Design choices that matter

• Keys: default is args; customize with SpEL (key = "#root.methodName + ':' + #id"). Namespace per entity to avoid collisions.
• Serialization: prefer JSON (GenericJackson2JsonRedisSerializer) over JDK serialization for readability and language-agnostic use.
• TTLs: choose per cache based on data volatility; add small jitter if you worry about stampedes.
• Nulls: usually don’t cache nulls (disableCachingNullValues()), or set short TTL if you do.
• Stampede control: @Cacheable(sync = true) prevents duplicate loads within one JVM; at cluster level consider request coalescing or small randomized TTLs.
• Eviction strategy: use @CacheEvict on mutations, or @CachePut to update cache with the new value.

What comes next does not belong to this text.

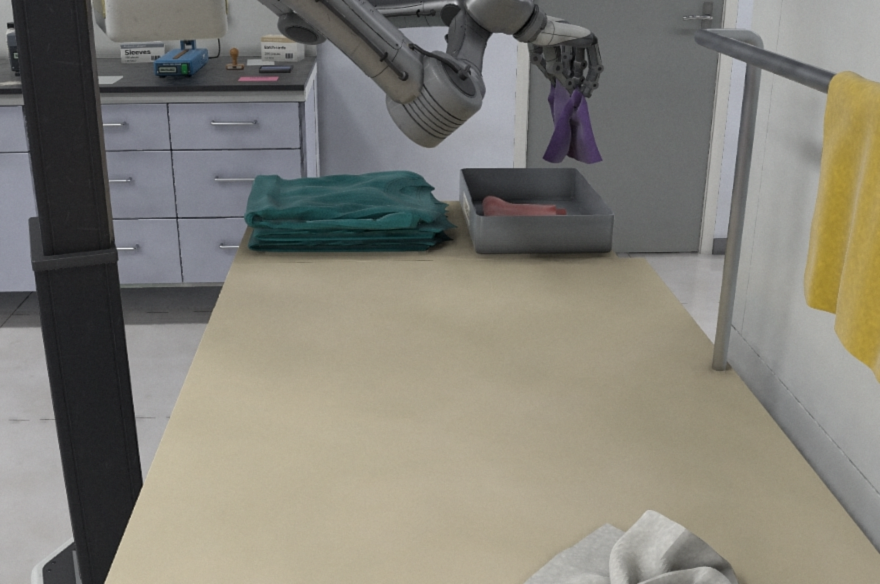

For bulk changes, use allEntries = true.

Scaling & ops

• HA Redis: use Sentinel or Cluster (spring.data.redis.sentinel.* / cluster.*).
• Security: set Redis password/ACLs, network-isolate the instance; don’t cache secrets unless keys are carefully namespaced and encrypted if needed.
• Observability: expose caches actuator endpoint; enable Redis/Lettuce Micrometer metrics; watch hit/miss, evictions, and latency.

Common pitfalls

• Caching mutable objects—prefer immutables or defensive copies.
• Forgetting to evict/update after writes → stale reads.
• Very large values → Redis memory pressure; cache only what’s needed.
• Class changes breaking deserialization → version your DTOs or keep JSON stable.